RMOL. Mantan Menko Maritim, Rizal Ramli mengatakan Indonesia akan semakin tertinggal dari negara-negara Asia jika terus berkutat dengan persoalan yang dipicu aksi memperuncing perbedaan suku, agama, ras dan golongan dalam kehidupan. Demikian disampaikannya saat menghadiri peringatan Hari Kemerdekaan Republik Indonesia ke 72 tahun di Kampus Universitas Bung Karno.

Kondisi ini menurutnya sangat disayangkan sebab, Indonesia memiliki sejarah sebagai bangsa yang menjadi inspirasi bagi bangsa-bangsa lain yang tertinggal.

"Sebagai Bangsa yang dalam sejarahnya berhasil menjadi inspirasi bagi bangsa-bangsa lain yang masih tertinggal, kini saatnya di tengah ketertinggalan kota dari bangsa-bangsa di Asia lainnya, kita harus berbenah dan bangkit bersama mewujudkan cita-cita kemerdekaan seperti yang tertuang dalam Pembukaan UUD 1945," katanya, Kamis (17/8).

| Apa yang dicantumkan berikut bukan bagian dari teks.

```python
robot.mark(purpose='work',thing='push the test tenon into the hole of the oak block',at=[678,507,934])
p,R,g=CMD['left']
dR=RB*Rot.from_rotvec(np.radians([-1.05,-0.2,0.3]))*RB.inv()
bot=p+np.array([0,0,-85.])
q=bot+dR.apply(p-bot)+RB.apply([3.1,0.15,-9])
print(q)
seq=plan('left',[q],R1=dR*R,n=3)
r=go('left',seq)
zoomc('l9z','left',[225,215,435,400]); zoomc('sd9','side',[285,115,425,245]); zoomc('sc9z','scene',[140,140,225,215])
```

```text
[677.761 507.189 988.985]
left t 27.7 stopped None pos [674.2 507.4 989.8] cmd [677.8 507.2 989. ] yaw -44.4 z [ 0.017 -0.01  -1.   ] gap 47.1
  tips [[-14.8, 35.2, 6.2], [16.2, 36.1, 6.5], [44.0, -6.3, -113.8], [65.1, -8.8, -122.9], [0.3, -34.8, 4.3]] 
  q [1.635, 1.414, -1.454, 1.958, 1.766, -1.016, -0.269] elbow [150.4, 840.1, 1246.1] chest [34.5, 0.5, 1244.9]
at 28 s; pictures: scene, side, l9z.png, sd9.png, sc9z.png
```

Sosok yang juga menjabat ketua Dewan Kurator Universitas Bung Karno (UBK) ini menjelaskan selain ketertinggalan akibat meruncingnya isu SARA. Hal lainnya yang juga memicu ketertinggalan bangsa yakni moral rendah yang masih dimiliki oleh para pemimpin.

"Ketika para pejabat publik masih memiliki moral rendah terhadap praktek KKN warisan Orde Baru, itu juga sangat menghambat kemajuan RI," ujarnya.

Rizal Ramli hadir di Kampus UBK atas undangan dari Ketua Yayasan Pendidikan Soekarno, Rahmawati Soekarno Putri.

Kehadiran Rizal Ramli dalam Upacara Peringatan Hari Kemerdekaan RI ke 72 di Kampus UBK ini menunjukkan bahwa ia juga ikut bersama segenap warga negara Indonesia memperingati HUT RI.

Hal yang sama juga dilakukannya pada HUT Ri 71 lalu dimana ia memenuhi undangan dari Romo Sandyawan dan komunitas Ciliwung Merdeka dalam Upacara Kemerdekaan yang diselenggarakan di pinggir kali Ciliwung kawasan Bukit Duri, Jakarta Selatan.[Y21]

Komentar Pembaca
Eks Gubernur Papua: Saya Menyesal Jadi WNI!

Eks Gubernur Papua: Saya Menyesal Jadi WNI!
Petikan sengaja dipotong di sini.